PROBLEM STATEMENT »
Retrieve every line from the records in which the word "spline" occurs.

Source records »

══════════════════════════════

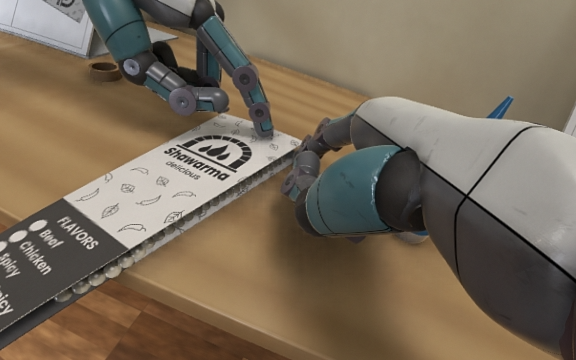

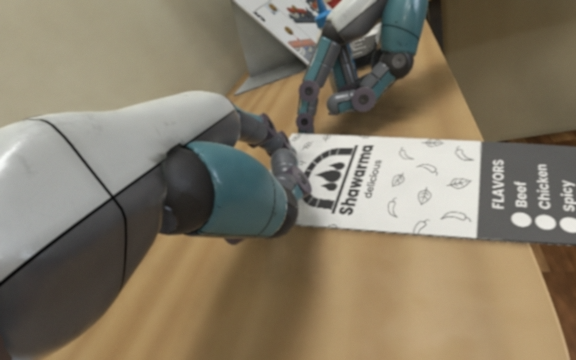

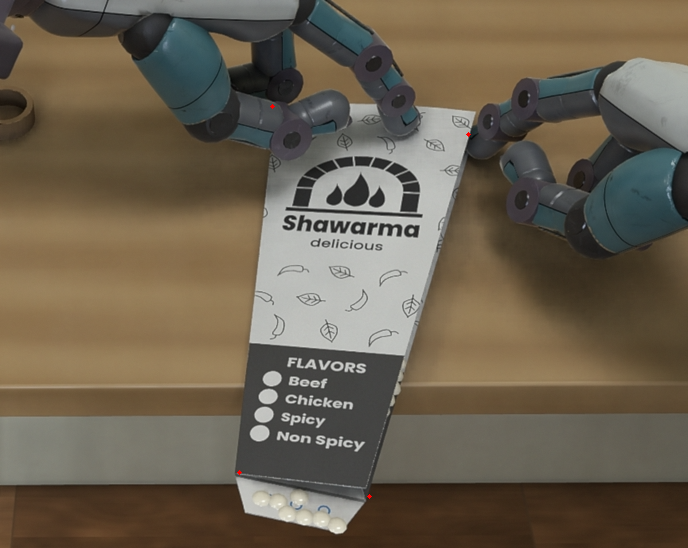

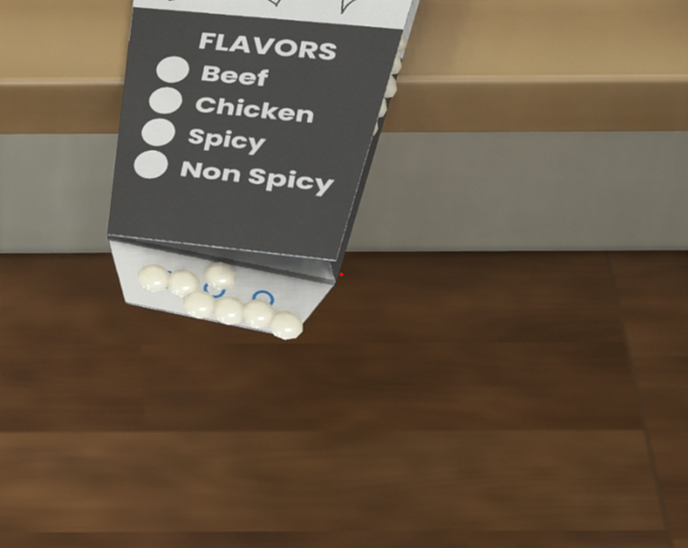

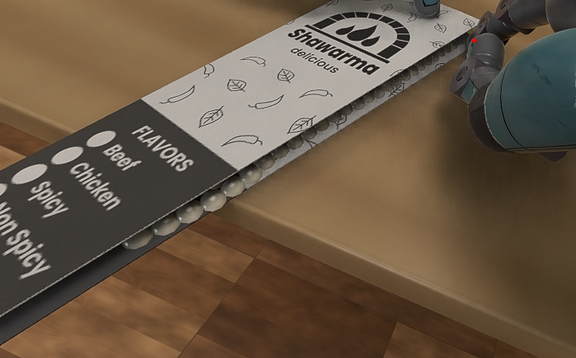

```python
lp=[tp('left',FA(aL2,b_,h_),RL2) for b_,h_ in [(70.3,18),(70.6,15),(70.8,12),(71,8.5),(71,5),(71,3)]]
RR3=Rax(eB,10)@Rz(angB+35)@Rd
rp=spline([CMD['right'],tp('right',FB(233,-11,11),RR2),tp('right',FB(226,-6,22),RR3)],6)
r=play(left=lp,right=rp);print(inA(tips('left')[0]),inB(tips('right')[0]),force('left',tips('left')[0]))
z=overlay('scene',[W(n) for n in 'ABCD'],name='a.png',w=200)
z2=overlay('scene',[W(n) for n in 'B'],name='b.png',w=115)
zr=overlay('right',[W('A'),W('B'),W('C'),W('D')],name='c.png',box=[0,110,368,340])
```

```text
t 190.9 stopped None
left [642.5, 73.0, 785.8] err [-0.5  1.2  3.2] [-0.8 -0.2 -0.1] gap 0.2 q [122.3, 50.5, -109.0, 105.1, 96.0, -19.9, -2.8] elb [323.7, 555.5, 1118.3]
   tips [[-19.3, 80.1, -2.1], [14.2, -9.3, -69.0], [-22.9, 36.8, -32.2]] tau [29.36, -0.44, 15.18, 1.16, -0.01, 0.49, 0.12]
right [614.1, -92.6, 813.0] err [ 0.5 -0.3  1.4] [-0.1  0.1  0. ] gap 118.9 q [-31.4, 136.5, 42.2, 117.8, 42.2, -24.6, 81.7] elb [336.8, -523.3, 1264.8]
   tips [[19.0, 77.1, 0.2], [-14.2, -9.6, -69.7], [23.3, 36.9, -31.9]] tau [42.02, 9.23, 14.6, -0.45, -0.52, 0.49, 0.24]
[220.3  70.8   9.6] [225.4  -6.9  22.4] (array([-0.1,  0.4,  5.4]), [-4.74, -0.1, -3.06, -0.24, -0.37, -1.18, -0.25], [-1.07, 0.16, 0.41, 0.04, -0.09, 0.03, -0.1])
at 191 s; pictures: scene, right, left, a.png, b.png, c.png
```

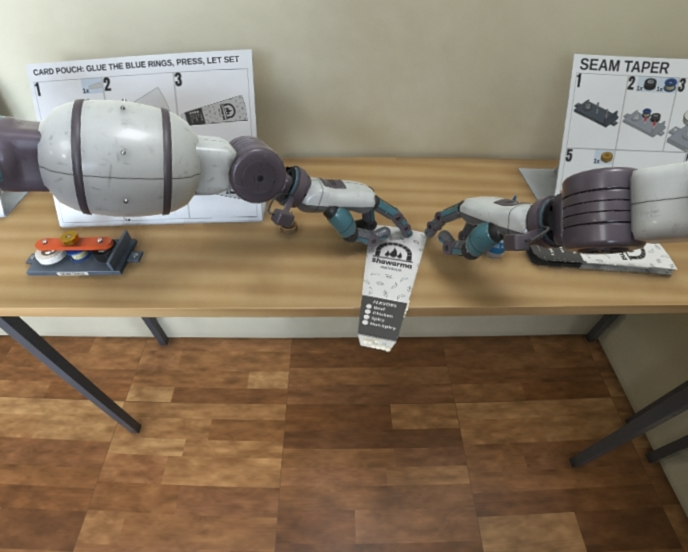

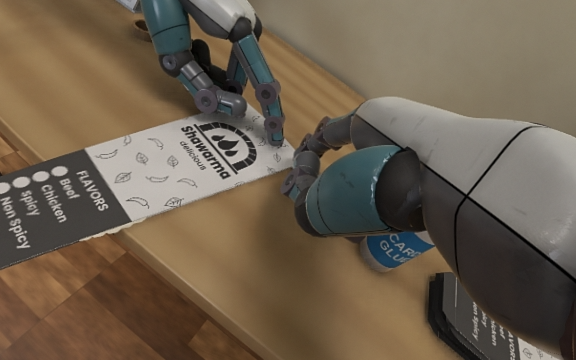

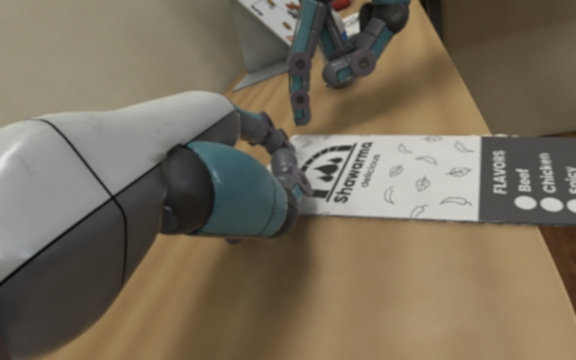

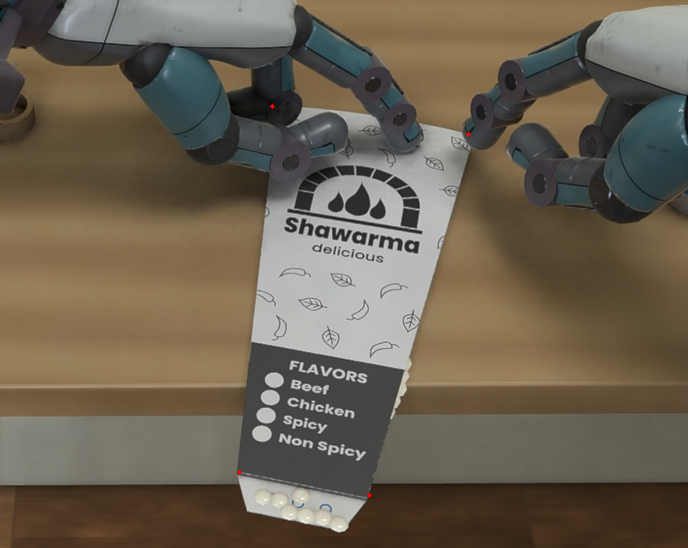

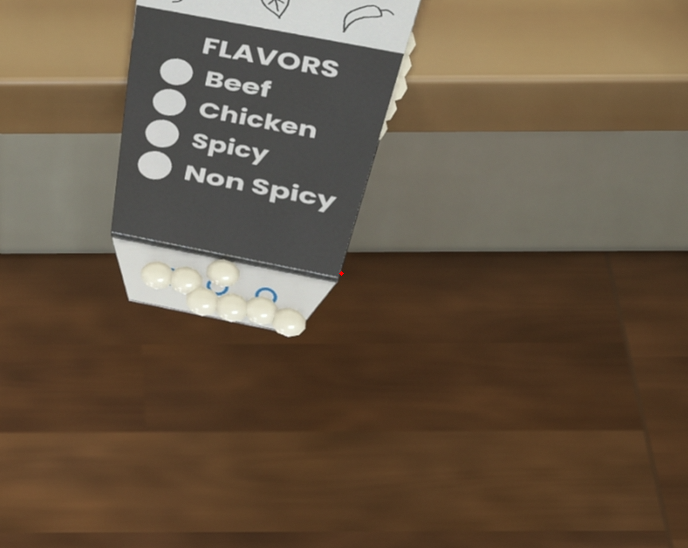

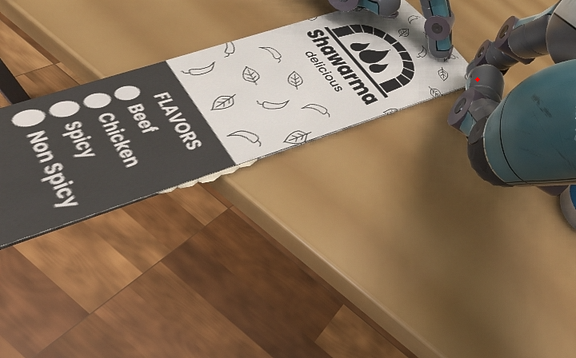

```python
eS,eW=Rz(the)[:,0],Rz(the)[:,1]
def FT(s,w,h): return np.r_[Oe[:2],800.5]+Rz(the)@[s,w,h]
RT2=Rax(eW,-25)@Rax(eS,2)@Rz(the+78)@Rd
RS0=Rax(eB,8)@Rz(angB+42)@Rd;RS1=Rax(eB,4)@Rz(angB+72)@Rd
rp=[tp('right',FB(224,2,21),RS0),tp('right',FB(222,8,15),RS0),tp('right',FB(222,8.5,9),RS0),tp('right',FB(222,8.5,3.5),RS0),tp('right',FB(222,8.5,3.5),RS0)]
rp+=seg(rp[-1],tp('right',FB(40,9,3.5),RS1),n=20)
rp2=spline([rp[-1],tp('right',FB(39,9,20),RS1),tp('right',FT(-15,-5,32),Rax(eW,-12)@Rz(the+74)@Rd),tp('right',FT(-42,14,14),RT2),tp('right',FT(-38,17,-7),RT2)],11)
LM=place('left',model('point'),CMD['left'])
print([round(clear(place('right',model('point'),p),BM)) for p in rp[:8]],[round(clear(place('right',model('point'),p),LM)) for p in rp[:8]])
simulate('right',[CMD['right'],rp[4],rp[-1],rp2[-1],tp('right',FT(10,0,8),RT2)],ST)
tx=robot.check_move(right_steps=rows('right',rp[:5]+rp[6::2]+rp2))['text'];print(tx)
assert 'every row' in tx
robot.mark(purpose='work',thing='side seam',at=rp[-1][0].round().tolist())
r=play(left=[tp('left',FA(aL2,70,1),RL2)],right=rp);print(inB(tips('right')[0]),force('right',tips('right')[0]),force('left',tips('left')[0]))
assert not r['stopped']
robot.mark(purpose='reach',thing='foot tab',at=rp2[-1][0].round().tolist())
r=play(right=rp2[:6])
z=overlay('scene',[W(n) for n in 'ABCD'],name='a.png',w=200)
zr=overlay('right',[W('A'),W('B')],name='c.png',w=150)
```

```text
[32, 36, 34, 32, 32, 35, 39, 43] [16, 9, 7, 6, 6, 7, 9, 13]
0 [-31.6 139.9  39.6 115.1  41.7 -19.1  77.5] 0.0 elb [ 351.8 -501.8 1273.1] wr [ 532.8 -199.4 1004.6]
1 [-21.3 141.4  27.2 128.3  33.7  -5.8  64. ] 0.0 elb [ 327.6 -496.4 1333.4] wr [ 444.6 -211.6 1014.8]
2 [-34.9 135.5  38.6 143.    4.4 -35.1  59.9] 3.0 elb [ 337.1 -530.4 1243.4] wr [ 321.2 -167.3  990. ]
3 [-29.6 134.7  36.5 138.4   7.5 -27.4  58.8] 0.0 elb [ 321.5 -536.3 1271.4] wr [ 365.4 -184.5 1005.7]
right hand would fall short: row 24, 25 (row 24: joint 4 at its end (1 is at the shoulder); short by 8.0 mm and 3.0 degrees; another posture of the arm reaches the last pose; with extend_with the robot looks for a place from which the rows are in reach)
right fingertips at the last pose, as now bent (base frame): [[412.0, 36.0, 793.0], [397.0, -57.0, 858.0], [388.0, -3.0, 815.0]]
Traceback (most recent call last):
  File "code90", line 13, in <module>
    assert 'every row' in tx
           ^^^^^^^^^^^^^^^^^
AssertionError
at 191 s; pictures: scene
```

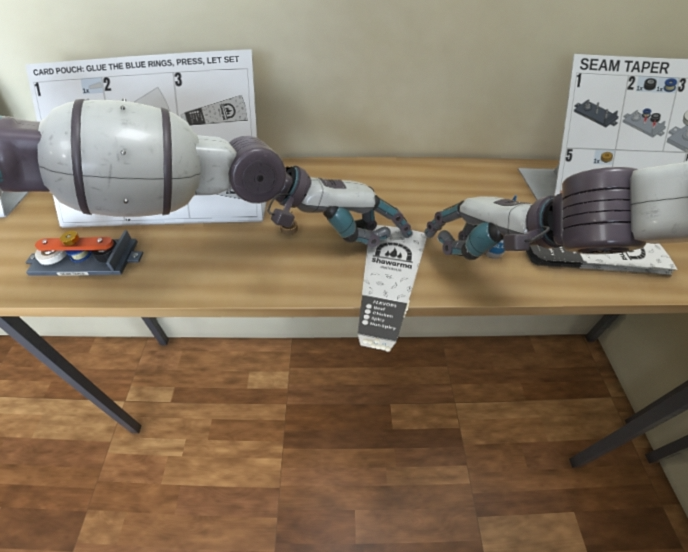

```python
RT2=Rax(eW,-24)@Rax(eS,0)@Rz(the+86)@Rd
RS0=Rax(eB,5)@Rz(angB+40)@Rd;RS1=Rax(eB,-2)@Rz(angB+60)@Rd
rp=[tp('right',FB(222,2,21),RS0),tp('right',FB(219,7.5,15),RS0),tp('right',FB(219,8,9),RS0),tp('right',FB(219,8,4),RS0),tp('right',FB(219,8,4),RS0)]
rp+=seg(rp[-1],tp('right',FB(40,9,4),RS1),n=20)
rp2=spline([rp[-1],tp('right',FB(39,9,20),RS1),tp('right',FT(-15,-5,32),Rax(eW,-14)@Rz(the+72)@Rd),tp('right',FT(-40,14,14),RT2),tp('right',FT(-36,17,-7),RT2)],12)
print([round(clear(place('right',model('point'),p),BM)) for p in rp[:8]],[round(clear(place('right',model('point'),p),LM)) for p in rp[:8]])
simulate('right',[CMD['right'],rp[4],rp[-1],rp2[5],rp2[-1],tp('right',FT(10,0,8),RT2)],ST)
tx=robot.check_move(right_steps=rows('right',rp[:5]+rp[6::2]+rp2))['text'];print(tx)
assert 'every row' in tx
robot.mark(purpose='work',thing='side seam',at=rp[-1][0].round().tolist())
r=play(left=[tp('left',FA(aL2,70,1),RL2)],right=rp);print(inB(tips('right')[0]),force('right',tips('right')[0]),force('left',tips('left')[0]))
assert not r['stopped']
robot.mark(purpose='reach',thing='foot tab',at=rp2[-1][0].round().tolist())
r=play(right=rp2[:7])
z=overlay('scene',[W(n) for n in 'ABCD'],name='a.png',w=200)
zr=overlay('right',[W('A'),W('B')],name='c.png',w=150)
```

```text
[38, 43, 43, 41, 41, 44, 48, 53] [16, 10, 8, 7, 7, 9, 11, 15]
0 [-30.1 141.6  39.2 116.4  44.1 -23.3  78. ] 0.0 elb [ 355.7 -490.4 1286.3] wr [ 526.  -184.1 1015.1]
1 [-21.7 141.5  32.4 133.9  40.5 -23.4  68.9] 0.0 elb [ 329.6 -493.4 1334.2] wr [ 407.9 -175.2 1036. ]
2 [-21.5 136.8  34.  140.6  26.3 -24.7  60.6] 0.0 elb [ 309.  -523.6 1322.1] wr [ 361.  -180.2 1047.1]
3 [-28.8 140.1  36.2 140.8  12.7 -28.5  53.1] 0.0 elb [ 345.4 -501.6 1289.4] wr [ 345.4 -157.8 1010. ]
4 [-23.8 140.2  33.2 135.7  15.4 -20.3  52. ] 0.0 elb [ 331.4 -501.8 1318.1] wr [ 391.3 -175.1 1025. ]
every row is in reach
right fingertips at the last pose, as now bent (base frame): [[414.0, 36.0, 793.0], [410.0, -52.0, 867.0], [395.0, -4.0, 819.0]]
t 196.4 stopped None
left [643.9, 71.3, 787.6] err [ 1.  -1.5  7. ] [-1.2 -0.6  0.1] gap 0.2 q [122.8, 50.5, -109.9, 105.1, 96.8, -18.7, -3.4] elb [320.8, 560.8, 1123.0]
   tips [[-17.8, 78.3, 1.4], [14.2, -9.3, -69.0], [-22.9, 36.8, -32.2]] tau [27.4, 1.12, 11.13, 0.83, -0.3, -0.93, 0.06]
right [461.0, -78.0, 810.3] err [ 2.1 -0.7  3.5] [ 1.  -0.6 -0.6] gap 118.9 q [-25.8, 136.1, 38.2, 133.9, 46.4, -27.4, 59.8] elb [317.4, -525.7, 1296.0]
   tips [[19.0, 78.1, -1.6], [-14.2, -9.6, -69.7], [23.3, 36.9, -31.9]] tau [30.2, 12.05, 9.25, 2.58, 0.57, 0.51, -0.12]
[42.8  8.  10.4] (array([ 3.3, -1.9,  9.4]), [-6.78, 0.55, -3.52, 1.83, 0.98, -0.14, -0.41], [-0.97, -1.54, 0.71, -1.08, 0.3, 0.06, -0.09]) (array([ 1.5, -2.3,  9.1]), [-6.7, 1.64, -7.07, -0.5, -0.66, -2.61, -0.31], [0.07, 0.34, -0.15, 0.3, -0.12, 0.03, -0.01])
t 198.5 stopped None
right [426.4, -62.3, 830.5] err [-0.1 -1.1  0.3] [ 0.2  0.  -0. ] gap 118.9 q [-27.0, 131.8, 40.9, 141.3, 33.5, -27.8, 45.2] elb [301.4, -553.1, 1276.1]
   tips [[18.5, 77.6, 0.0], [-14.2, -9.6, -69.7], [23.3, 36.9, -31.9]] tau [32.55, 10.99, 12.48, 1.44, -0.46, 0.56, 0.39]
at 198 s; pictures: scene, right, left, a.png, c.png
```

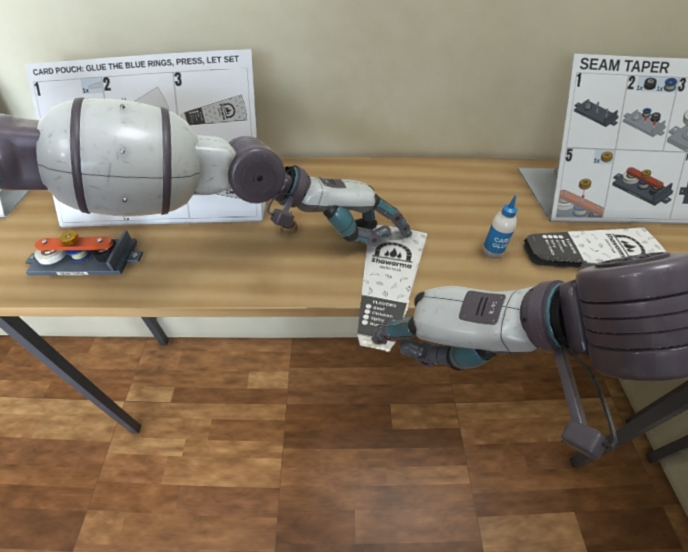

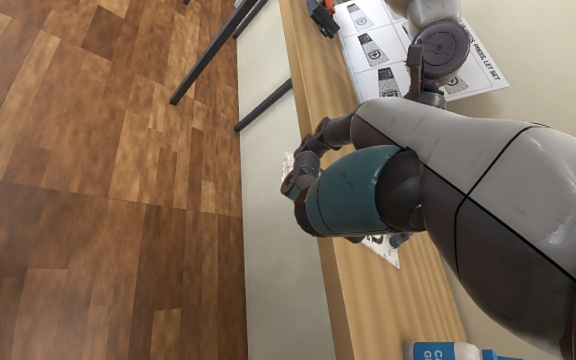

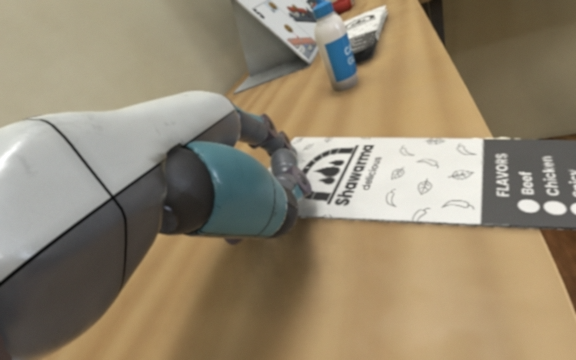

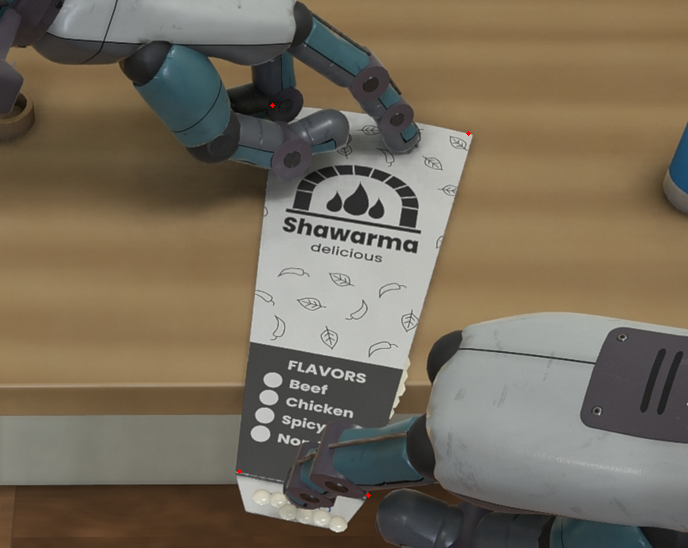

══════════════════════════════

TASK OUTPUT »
rp=spline([CMD['right'],tp('right',FB(233,-11,11),RR2),tp('right',FB(226,-6,22),RR3)],6)
rp2=spline([rp[-1],tp('right',FB(39,9,20),RS1),tp('right',FT(-15,-5,32),Rax(eW,-12)@Rz(the+74)@Rd),tp('right',FT(-42,14,14),RT2),tp('right',FT(-38,17,-7),RT2)],11)
rp2=spline([rp[-1],tp('right',FB(39,9,20),RS1),tp('right',FT(-15,-5,32),Rax(eW,-14)@Rz(the+72)@Rd),tp('right',FT(-40,14,14),RT2),tp('right',FT(-36,17,-7),RT2)],12)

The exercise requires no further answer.